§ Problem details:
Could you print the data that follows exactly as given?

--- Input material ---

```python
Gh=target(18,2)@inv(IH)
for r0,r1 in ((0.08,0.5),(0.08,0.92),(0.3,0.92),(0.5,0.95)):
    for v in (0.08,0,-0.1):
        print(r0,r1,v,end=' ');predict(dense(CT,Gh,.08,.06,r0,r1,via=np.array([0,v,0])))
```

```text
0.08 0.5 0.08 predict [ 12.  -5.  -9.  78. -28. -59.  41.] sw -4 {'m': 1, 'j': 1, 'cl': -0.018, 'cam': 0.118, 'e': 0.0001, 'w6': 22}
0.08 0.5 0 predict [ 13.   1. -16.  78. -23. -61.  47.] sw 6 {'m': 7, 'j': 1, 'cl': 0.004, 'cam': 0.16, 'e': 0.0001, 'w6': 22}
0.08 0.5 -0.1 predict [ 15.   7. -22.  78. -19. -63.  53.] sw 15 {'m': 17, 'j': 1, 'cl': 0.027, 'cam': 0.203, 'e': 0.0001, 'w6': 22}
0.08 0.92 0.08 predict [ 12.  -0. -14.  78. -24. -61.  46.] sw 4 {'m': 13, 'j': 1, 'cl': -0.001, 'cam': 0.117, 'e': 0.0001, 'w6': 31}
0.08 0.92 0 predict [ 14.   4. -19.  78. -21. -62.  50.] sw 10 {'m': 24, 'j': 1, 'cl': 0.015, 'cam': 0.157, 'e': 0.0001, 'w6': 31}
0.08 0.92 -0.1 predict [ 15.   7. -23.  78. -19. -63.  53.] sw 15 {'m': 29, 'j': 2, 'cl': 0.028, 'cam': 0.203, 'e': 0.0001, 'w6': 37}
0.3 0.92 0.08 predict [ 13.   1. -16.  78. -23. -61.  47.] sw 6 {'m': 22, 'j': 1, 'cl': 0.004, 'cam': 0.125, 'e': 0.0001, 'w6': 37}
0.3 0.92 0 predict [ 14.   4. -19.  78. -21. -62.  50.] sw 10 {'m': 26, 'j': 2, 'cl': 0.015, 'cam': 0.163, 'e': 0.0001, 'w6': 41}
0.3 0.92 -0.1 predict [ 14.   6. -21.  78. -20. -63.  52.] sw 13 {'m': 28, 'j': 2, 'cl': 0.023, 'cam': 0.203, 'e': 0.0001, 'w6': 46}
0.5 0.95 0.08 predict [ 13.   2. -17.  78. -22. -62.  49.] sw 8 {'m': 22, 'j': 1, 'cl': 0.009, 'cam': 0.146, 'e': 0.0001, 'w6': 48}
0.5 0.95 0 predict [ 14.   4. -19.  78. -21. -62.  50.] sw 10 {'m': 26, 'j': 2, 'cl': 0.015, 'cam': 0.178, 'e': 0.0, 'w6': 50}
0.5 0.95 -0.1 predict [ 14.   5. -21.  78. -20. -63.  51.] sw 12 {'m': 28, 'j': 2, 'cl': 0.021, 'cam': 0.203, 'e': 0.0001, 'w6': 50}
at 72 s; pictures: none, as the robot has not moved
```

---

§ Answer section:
```python
Gh=target(18,2)@inv(IH)
for r0,r1 in ((0.08,0.5),(0.08,0.92),(0.3,0.92),(0.5,0.95)):
    for v in (0.08,0,-0.1):
        print(r0,r1,v,end=' ');predict(dense(CT,Gh,.08,.06,r0,r1,via=np.array([0,v,0])))
```

```text
0.08 0.5 0.08 predict [ 12.  -5.  -9.  78. -28. -59.  41.] sw -4 {'m': 1, 'j': 1, 'cl': -0.018, 'cam': 0.118, 'e': 0.0001, 'w6': 22}
0.08 0.5 0 predict [ 13.   1. -16.  78. -23. -61.  47.] sw 6 {'m': 7, 'j': 1, 'cl': 0.004, 'cam': 0.16, 'e': 0.0001, 'w6': 22}
0.08 0.5 -0.1 predict [ 15.   7. -22.  78. -19. -63.  53.] sw 15 {'m': 17, 'j': 1, 'cl': 0.027, 'cam': 0.203, 'e': 0.0001, 'w6': 22}
0.08 0.92 0.08 predict [ 12.  -0. -14.  78. -24. -61.  46.] sw 4 {'m': 13, 'j': 1, 'cl': -0.001, 'cam': 0.117, 'e': 0.0001, 'w6': 31}
0.08 0.92 0 predict [ 14.   4. -19.  78. -21. -62.  50.] sw 10 {'m': 24, 'j': 1, 'cl': 0.015, 'cam': 0.157, 'e': 0.0001, 'w6': 31}
0.08 0.92 -0.1 predict [ 15.   7. -23.  78. -19. -63.  53.] sw 15 {'m': 29, 'j': 2, 'cl': 0.028, 'cam': 0.203, 'e': 0.0001, 'w6': 37}
0.3 0.92 0.08 predict [ 13.   1. -16.  78. -23. -61.  47.] sw 6 {'m': 22, 'j': 1, 'cl': 0.004, 'cam': 0.125, 'e': 0.0001, 'w6': 37}
0.3 0.92 0 predict [ 14.   4. -19.  78. -21. -62.  50.] sw 10 {'m': 26, 'j': 2, 'cl': 0.015, 'cam': 0.163, 'e': 0.0001, 'w6': 41}
0.3 0.92 -0.1 predict [ 14.   6. -21.  78. -20. -63.  52.] sw 13 {'m': 28, 'j': 2, 'cl': 0.023, 'cam': 0.203, 'e': 0.0001, 'w6': 46}
0.5 0.95 0.08 predict [ 13.   2. -17.  78. -22. -62.  49.] sw 8 {'m': 22, 'j': 1, 'cl': 0.009, 'cam': 0.146, 'e': 0.0001, 'w6': 48}
0.5 0.95 0 predict [ 14.   4. -19.  78. -21. -62.  50.] sw 10 {'m': 26, 'j': 2, 'cl': 0.015, 'cam': 0.178, 'e': 0.0, 'w6': 50}
0.5 0.95 -0.1 predict [ 14.   5. -21.  78. -20. -63.  51.] sw 12 {'m': 28, 'j': 2, 'cl': 0.021, 'cam': 0.203, 'e': 0.0001, 'w6': 50}
at 72 s; pictures: none, as the robot has not moved
```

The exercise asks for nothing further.